Не обольщайся.
Ты бы всё так же потел, как свинья, и не сказал бы ни слова. Единственное, что у тебя хорошо получается, так это сказать: «Добро пожаловать в «Макаронни». Может, вы готовы сразу заказать напитки?» И где-нибудь, отходя от столика, споткнёшься, на тебя грозно и презрительно посмотрит старший официант. Точнее, официантка. Нина.
Она будет тебя шлёпать по заднице, когда ей захочется, как бы за «каждый твой косяк», а ты будешь терпеть.
- Чё встал? – выпалит она, пролетая мимо, пока ты стоишь у барной стойки и смотришь на себя в зеркало.
А в первый день всё ещё непонятно было, даже улыбало, что каждый официант, пиццер, менеджер и даже директор, знакомясь, говорил: «Добро пожаловать в ад!» И ты думал, что будет весело, тусово, а выходит всё так, как обычно у тебя выходит, – скверненько.

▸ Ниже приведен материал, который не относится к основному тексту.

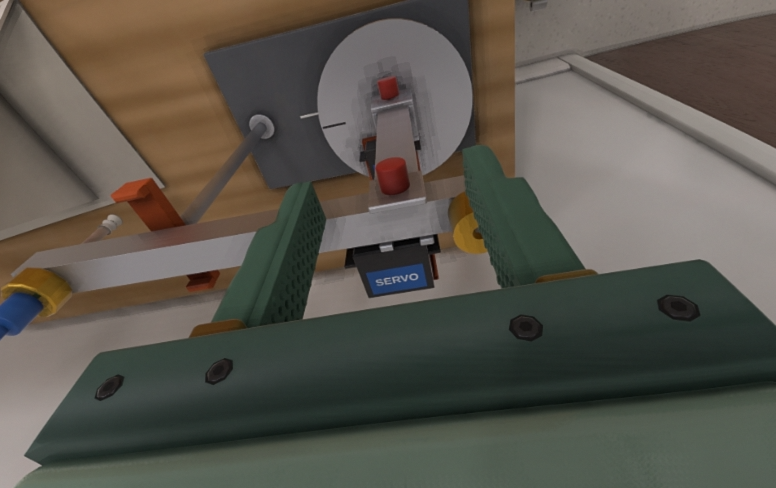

Обойдя четыре грязных столика, ты заходишь с гарбиджем в подсобку. Открываешь дверь лифта, ставишь туда грязные тарелки, чтобы отправить их наверх, на мойку.
Напротив лифта стоит рукомойник с зеркалом. Ну жара! Ты умываешь лицо холодной водой, выпрямляешься и видишь огромные чёрные круги на рубашке. К концу смены, когда на улице чуть похолодает, может, круги и высохнут. Но после них останутся белые соляные пятна. Как всё это… Тут заходит старший официант, тоже с грязными тарелками:
- Ты чего, гарбидж не отправил ещё?
- Нет.
- Ну и хорошо, я сейчас туда ещё закину.
Потом Нина поворачивается к тебе, распускает русые крашеные волосы, спрятанные в пучок, и говорит с придыханием:
- Хочется.
- Мне тоже, - говоришь ты, сам не понимая, о чём идёт речь.

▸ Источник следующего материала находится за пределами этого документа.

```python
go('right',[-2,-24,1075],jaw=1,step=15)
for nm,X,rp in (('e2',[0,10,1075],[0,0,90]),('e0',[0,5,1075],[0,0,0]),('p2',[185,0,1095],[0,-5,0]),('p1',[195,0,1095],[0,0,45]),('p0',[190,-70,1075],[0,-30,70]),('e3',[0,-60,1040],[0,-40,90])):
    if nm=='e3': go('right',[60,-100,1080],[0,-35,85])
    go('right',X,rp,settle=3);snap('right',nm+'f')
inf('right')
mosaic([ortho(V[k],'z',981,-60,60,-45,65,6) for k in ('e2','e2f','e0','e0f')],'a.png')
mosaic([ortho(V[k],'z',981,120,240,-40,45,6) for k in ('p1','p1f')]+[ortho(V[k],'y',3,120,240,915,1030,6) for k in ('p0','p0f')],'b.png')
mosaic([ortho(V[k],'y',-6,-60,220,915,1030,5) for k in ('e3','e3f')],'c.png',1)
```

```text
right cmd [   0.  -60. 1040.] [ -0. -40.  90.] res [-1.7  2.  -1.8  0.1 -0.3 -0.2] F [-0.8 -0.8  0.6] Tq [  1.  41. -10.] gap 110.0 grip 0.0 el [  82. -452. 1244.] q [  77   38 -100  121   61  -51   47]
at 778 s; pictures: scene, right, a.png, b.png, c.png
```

- Правда? – её глаза пожирающе смотрят теперь на тебя. Ты думаешь: то ли ты сказал что-то не то и тебя за это сейчас опять эта ненормальная по заднице ударит, как маленького ребёнка, то ли ты наконец-то словил её волну, научишься ей сострадать и сопереживать.
- Конечно, правда. Только ты о чём? Это я просто спрашиваю, чтобы понять, что мы понимает друг друга.
- Ну это…
- Что?
- Это самое… Секса хочу.
И на такое внезапное заявление в лоб, как каминг аут на Русском марше, ты дебильно хмыкнул и ответил:
- О, как много раз я это слышал.
Нина хмурится. Так, словно её ручонка уже на твоей заднице:
- Чего слышал, я не поняла.
Взгляд плавит. Чёрные круги, наверное, под мышками стали ещё больше. Ты опускаешь глаза в пол, делаешь вид, что поправляешь ручник.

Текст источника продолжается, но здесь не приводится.